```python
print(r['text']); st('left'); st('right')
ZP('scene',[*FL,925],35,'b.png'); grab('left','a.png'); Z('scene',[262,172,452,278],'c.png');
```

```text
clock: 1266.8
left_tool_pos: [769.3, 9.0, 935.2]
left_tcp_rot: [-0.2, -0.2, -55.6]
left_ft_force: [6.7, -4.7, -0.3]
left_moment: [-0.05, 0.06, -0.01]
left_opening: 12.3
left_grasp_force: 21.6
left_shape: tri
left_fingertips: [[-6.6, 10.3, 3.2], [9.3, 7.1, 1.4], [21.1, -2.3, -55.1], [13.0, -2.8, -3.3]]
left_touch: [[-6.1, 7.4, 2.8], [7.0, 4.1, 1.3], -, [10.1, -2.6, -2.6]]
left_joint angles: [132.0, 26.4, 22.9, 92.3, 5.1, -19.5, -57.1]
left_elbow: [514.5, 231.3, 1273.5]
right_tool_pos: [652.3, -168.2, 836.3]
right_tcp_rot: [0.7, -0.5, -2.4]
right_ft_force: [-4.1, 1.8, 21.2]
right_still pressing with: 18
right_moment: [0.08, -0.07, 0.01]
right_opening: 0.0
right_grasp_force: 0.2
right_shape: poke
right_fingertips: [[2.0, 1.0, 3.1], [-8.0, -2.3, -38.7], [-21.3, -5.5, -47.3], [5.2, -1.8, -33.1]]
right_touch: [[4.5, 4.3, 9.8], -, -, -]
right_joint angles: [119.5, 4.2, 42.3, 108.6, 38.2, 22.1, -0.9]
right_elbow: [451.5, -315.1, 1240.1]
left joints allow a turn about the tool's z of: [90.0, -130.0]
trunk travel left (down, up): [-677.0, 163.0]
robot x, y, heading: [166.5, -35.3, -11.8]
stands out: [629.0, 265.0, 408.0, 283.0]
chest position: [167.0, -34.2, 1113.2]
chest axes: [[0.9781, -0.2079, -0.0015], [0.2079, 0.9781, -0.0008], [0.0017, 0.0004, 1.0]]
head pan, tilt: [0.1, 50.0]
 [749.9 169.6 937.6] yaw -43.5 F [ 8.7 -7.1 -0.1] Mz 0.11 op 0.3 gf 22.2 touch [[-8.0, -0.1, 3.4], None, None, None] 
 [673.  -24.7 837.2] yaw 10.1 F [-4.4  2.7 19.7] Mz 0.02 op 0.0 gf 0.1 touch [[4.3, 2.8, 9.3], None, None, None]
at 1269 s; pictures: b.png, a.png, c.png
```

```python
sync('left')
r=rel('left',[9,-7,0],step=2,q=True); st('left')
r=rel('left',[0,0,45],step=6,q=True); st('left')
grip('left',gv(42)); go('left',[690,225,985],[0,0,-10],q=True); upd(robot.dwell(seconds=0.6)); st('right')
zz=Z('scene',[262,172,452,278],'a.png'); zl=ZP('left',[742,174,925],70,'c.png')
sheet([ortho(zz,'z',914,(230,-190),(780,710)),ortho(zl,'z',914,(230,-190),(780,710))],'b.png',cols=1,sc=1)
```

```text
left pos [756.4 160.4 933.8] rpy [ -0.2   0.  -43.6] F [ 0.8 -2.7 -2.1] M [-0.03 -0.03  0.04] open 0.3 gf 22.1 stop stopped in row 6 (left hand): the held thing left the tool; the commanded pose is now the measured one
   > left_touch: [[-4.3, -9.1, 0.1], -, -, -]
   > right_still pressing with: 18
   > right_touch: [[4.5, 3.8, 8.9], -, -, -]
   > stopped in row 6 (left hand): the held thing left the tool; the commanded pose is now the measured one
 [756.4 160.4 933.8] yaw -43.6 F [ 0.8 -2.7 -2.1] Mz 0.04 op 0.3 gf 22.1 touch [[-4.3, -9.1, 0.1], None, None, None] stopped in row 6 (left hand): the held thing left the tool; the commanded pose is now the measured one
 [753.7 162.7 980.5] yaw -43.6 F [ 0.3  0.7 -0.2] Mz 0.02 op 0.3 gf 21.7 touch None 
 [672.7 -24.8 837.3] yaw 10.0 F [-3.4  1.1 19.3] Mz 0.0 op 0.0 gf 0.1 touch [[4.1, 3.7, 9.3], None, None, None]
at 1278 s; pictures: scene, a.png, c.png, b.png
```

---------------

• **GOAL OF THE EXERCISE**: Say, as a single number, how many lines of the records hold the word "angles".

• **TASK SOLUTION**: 2